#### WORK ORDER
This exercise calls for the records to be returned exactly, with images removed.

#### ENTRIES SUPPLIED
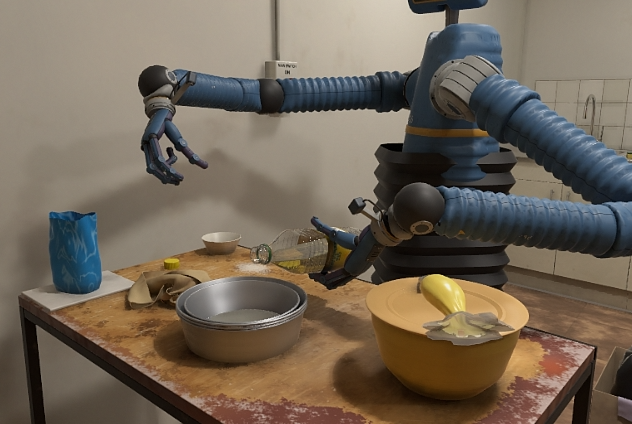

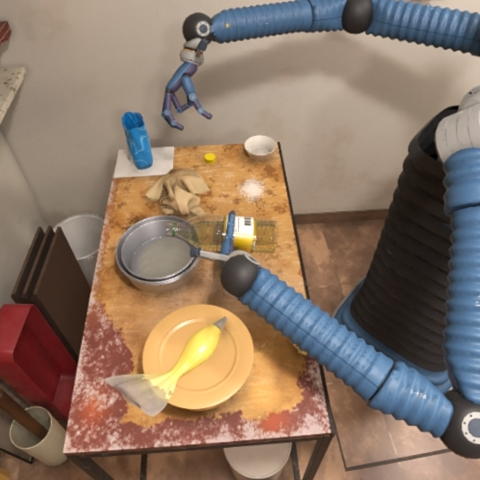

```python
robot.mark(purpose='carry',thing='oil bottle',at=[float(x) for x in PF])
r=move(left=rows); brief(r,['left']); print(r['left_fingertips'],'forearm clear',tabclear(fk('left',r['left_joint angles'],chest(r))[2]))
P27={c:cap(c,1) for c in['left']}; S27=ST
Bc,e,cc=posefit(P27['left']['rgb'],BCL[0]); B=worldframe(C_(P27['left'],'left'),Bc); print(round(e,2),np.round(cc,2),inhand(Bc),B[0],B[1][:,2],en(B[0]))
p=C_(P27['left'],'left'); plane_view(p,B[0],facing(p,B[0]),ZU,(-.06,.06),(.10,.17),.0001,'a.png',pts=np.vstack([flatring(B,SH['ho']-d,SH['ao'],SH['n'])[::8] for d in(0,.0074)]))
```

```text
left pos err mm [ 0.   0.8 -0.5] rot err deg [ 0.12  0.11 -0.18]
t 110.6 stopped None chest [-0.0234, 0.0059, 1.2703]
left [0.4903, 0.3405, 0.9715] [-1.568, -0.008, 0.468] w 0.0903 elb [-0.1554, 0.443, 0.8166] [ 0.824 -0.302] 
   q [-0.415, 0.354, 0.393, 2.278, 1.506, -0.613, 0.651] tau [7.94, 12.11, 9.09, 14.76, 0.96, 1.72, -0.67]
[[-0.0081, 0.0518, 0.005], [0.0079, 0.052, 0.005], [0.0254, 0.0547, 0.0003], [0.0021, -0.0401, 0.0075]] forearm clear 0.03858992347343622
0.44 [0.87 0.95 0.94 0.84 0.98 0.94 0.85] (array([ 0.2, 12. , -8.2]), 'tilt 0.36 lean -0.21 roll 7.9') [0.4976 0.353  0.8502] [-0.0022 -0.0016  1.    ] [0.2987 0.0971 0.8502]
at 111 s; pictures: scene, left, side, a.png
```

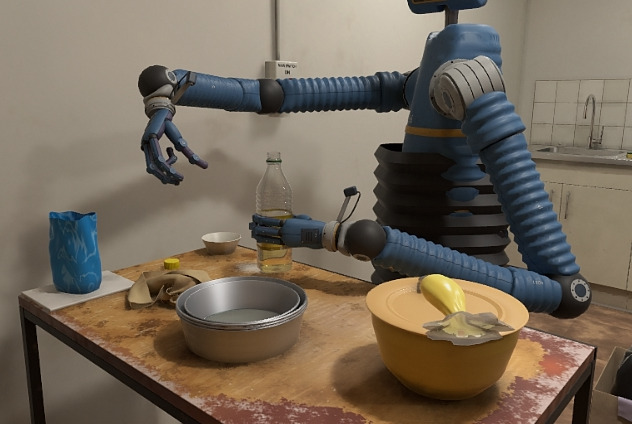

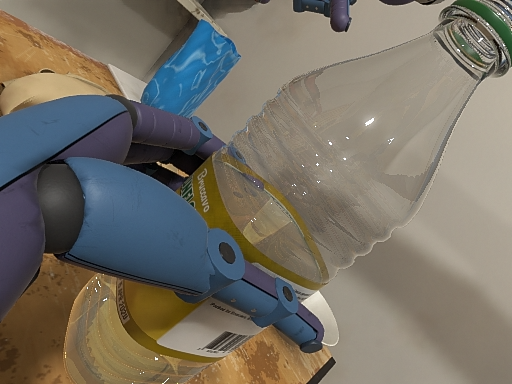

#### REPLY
```python
robot.mark(purpose='carry',thing='oil bottle',at=[float(x) for x in PF])
r=move(left=rows); brief(r,['left']); print(r['left_fingertips'],'forearm clear',tabclear(fk('left',r['left_joint angles'],chest(r))[2]))
P27={c:cap(c,1) for c in['left']}; S27=ST
Bc,e,cc=posefit(P27['left']['rgb'],BCL[0]); B=worldframe(C_(P27['left'],'left'),Bc); print(round(e,2),np.round(cc,2),inhand(Bc),B[0],B[1][:,2],en(B[0]))
p=C_(P27['left'],'left'); plane_view(p,B[0],facing(p,B[0]),ZU,(-.06,.06),(.10,.17),.0001,'a.png',pts=np.vstack([flatring(B,SH['ho']-d,SH['ao'],SH['n'])[::8] for d in(0,.0074)]))
```

```text
left pos err mm [ 0.   0.8 -0.5] rot err deg [ 0.12  0.11 -0.18]
t 110.6 stopped None chest [-0.0234, 0.0059, 1.2703]
left [0.4903, 0.3405, 0.9715] [-1.568, -0.008, 0.468] w 0.0903 elb [-0.1554, 0.443, 0.8166] [ 0.824 -0.302] 
   q [-0.415, 0.354, 0.393, 2.278, 1.506, -0.613, 0.651] tau [7.94, 12.11, 9.09, 14.76, 0.96, 1.72, -0.67]
[[-0.0081, 0.0518, 0.005], [0.0079, 0.052, 0.005], [0.0254, 0.0547, 0.0003], [0.0021, -0.0401, 0.0075]] forearm clear 0.03858992347343622
0.44 [0.87 0.95 0.94 0.84 0.98 0.94 0.85] (array([ 0.2, 12. , -8.2]), 'tilt 0.36 lean -0.21 roll 7.9') [0.4976 0.353  0.8502] [-0.0022 -0.0016  1.    ] [0.2987 0.0971 0.8502]
at 111 s; pictures: scene, left, side, a.png
```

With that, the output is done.